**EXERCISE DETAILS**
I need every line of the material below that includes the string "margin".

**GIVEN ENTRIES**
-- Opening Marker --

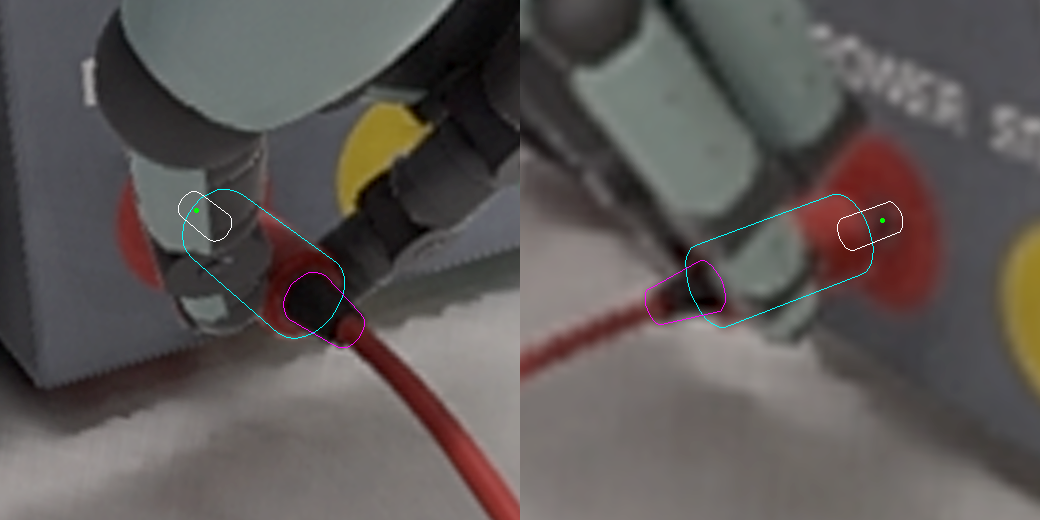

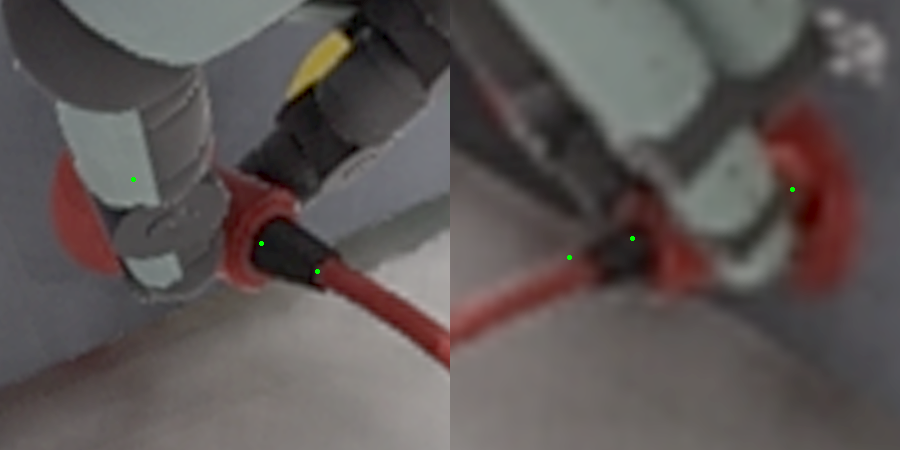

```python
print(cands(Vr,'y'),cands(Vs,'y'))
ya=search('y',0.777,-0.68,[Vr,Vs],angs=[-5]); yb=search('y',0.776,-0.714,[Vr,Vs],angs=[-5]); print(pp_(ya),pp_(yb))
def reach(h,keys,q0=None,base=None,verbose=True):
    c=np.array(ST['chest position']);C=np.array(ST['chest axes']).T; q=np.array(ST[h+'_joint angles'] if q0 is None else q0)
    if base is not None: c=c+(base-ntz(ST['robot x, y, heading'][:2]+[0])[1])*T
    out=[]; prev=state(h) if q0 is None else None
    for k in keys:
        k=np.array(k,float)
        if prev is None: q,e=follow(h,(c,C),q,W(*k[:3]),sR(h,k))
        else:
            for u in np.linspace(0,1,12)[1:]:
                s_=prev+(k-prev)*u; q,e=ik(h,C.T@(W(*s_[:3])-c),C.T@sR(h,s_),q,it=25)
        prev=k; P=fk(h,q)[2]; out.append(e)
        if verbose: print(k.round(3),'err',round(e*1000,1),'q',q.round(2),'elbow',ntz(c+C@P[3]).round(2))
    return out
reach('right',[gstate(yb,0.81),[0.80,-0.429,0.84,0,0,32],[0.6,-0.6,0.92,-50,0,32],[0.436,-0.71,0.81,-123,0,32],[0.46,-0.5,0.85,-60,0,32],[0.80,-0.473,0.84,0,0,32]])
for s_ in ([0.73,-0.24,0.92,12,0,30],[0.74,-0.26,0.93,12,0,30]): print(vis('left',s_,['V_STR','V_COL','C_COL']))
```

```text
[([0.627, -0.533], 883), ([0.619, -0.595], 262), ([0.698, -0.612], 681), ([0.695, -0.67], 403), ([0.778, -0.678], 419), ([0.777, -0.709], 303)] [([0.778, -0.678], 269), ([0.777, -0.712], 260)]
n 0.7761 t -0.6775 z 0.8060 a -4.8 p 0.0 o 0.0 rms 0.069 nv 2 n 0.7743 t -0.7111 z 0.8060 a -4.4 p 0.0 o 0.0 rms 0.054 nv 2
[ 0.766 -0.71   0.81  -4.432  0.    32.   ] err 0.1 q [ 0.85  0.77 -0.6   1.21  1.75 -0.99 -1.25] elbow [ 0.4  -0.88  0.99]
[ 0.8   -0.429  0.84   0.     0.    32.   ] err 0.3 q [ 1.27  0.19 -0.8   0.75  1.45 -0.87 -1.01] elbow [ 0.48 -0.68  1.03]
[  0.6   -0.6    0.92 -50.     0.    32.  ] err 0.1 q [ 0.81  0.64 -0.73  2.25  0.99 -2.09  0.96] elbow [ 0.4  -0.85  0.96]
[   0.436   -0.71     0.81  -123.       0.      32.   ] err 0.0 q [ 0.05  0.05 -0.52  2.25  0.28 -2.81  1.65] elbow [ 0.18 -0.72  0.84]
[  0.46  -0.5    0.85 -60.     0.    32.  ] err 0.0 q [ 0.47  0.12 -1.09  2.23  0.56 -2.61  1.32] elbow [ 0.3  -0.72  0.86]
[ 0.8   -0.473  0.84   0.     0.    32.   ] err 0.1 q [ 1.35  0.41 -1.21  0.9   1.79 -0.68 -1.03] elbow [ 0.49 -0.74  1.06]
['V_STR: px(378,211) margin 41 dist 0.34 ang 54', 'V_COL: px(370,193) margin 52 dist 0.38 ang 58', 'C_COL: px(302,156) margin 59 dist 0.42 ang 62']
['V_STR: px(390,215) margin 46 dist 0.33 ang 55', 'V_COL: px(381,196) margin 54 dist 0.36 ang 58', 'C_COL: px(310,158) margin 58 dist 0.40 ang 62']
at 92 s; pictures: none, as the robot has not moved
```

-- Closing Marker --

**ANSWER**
['V_STR: px(378,211) margin 41 dist 0.34 ang 54', 'V_COL: px(370,193) margin 52 dist 0.38 ang 58', 'C_COL: px(302,156) margin 59 dist 0.42 ang 62']
['V_STR: px(390,215) margin 46 dist 0.33 ang 55', 'V_COL: px(381,196) margin 54 dist 0.36 ang 58', 'C_COL: px(310,158) margin 58 dist 0.40 ang 62']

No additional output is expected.